Rassegna Stampa – Febbraio 2016

Italia: Ultimo Atto. L’altro cinema italiano per quanto ci riguarda, è uno dei testi più importanti pubblicati lo scorso anno in Italia.

Lo è soprattutto per la sua trasversalità e la sua capacità di mettere in ordine il caos che permea una storia del cinema italiano che in pochi conoscono e che in molti giudicano (a torto) non degna di interesse”. (MEDIACRITICA.IT)

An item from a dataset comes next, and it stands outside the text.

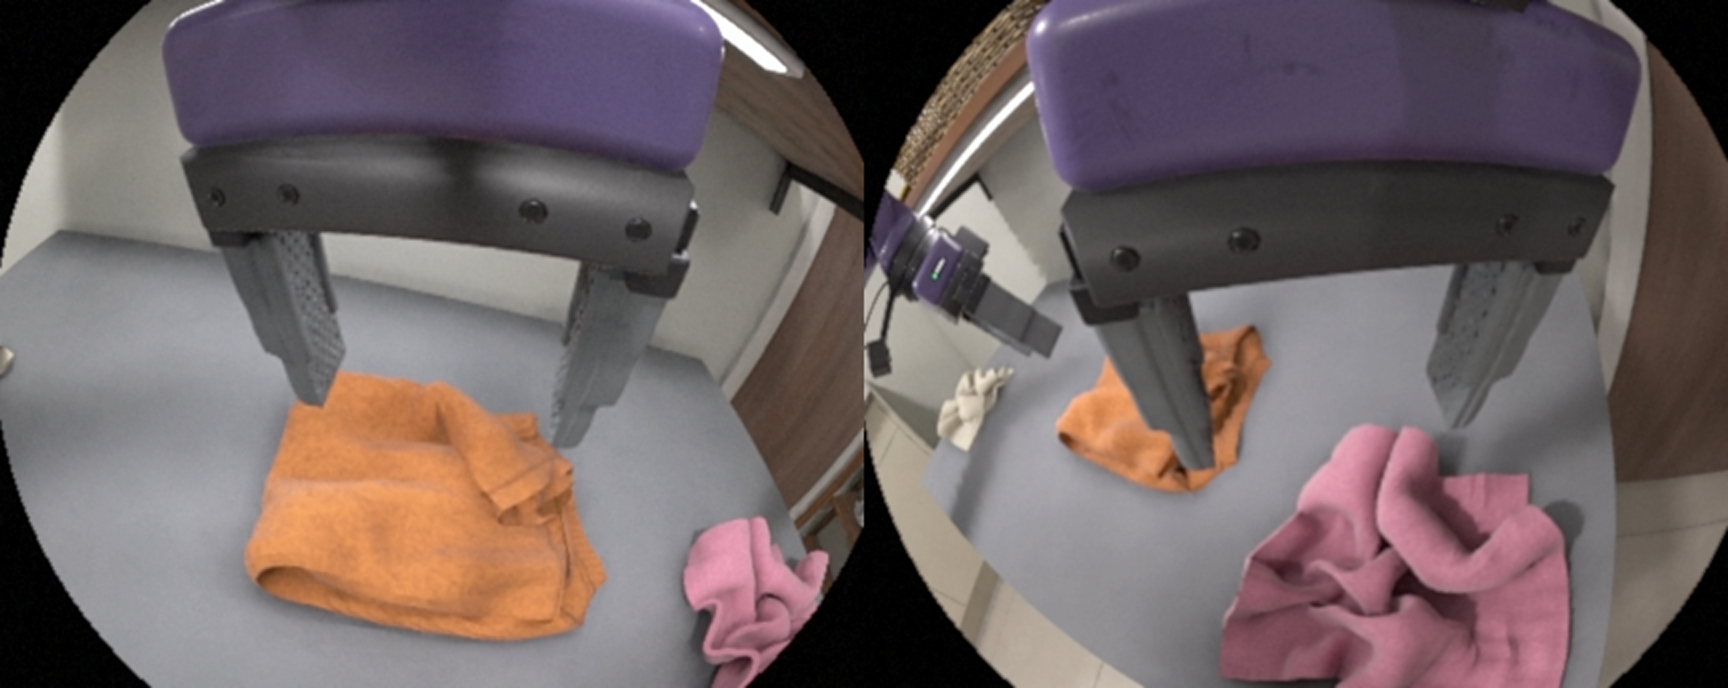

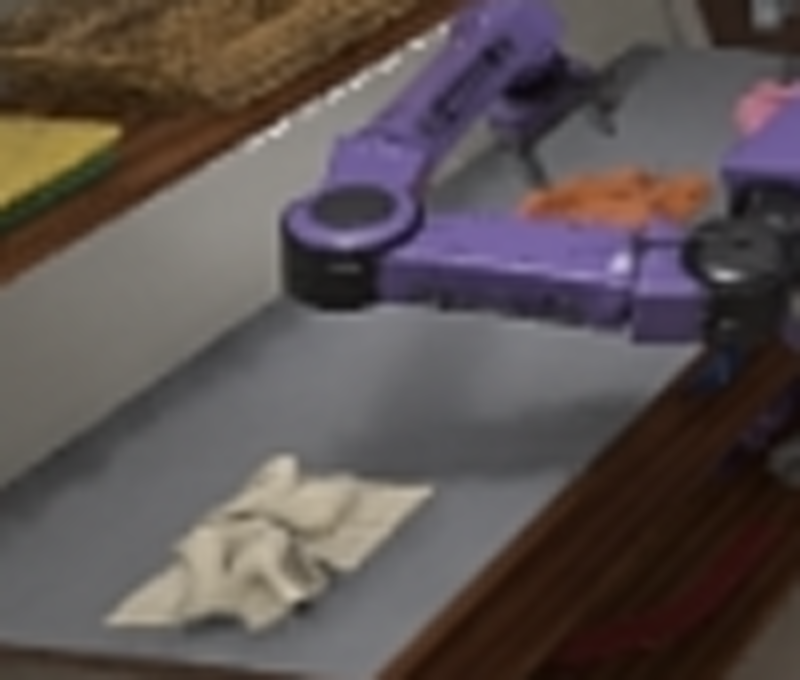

TOP SENSATION (1969) di Ottavio Alessi

In ITALIA: ULTIMO ATTO – L’ALTRO CINEMA ITALIANO. Vol 1 – Da Alessandro Blasetti a Massimo Pirri

 

Il mare in Top sensation è un non-luogo, uno spazio aperto, immenso, privo di confini necessario per definire uno sguardo “pornografico” sulla vicenda: non tanto per il cospicuo materiale erotico presente nel film , quanto per impedire allo spettatore di volgere lo sguardo altrove di cercare una via di fuga impossibile – così come è negata ai personaggi della vicenda. Quello che sopravvive, prima di tutto a se stesso, sullo yacht è un coacervo di vipere tenuto assieme dal vizio e dall’avidità che, con il suo comportamento, persuade e contamina i due contadini dell’isola che gìà di per se non sono esenti da colpe. Ecco dunque materializzarsi quella “regola del gioco” che lega ricchi e poveri (senza distinzione di classe) attorno alla cupidigia e alla lussuria, in cui emergono gli aspetti più crudeli (attraverso il dialogo) delle differenze di classe e in cui la violenza e il cinismo sono armi spuntate messe in mano a fantasmi della società.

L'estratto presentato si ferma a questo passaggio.